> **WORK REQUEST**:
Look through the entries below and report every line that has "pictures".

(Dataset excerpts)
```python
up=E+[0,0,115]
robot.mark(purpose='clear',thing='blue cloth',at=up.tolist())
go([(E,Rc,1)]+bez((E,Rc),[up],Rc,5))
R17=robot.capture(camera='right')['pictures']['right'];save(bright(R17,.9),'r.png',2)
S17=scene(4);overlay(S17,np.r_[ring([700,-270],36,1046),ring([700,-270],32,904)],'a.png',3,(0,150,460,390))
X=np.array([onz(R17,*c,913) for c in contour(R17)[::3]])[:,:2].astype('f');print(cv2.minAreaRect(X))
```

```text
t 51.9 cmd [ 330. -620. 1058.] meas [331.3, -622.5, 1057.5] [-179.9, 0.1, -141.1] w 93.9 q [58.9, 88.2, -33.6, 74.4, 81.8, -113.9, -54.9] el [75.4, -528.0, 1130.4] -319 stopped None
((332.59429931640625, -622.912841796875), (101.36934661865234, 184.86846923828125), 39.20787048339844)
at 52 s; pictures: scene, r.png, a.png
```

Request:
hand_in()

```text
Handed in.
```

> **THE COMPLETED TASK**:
R17=robot.capture(camera='right')['pictures']['right'];save(bright(R17,.9),'r.png',2)
at 52 s; pictures: scene, r.png, a.png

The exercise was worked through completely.